The potential to improve the clinical treatment of nail disease using laser poration to facilitate drug access to the pharmacological target requires a number of issues to be resolved: (a) control of the depth of nail poration; (b) minimising thermal damage to, and coagulation of, surrounding tissue that may prevent efficient drug diffusion from the pores; (c) creation of small-diameter, cylindrical pores to compromise the nail as little as possible; and (d) ensuring that patient discomfort is avoided.

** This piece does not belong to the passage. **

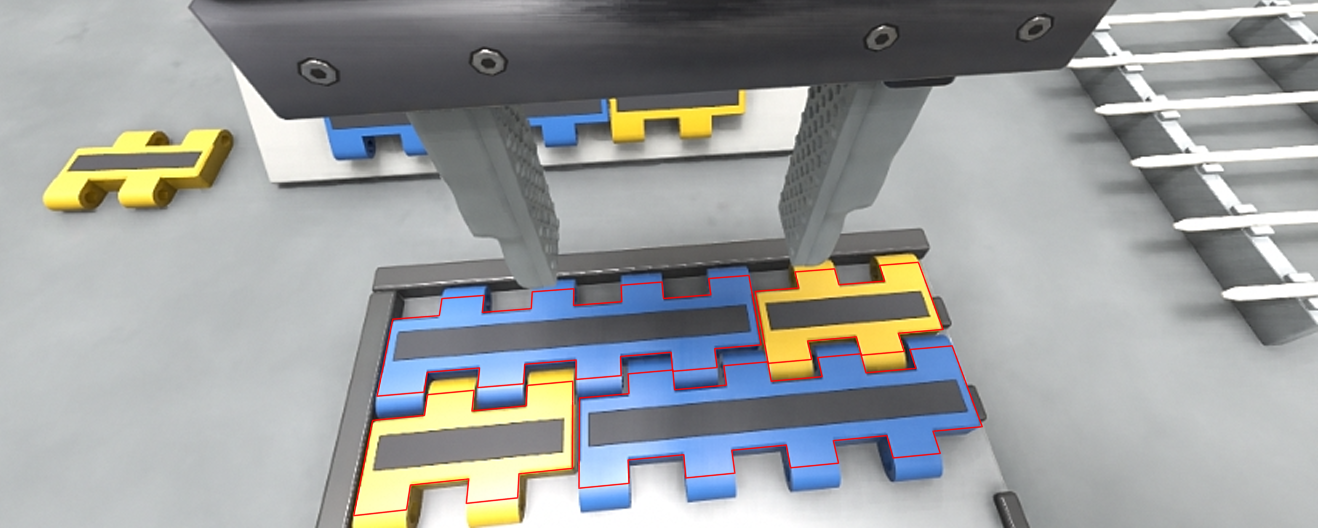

The research presented here describes the first optical poration of the human nail using a high-repetition-rate femtosecond pulsed laser, from which the light is delivered by a negative curvature photonic crystal fibre. Manipulation of laser power and time of exposure permits small-diameter pores of different depths to be created. Use of an optical chopper to interrupt the train of pulses improves the dissipation of heat from the nail and reduces collateral thermal damage at and near the pore edge.

Fluorescence microspectroscopy was employed as a quantitative tool to assess thermal damage to the nail induced by laser poration. An empirical relation was established to correlate the integrated fluorescent intensity with the increased temperature produced in the nail by exposure to the laser radiation. The high resolution of the Raman microscope permitted detailed maps of thermal damage to be determined and facilitated understanding of the poration mechanism. It was deduced that plasma-driven ablation occurred through the centre of the pore and caused little damage to the nail below. In contrast, cumulative photothermal processes were responsible for removal of material (and the local damage) at the edges of the pore. The results showed that thermal damage progressively decreases with decreasing total energy per pore even when the exposure time for the lower energy is significantly longer. The treatment regimen corresponding to the lowest energy per pore caused minimal thermal damage.

While the method developed offers a useful tool for the quantitative evaluation of thermal damage to the human nail, it should also be applicable to other, diverse biological tissues, such as skin, bone and teeth. Furthermore, it appears that the approach is sufficiently robust to take into account the position-dependent variation in optical properties of inhomogeneous biological material as well.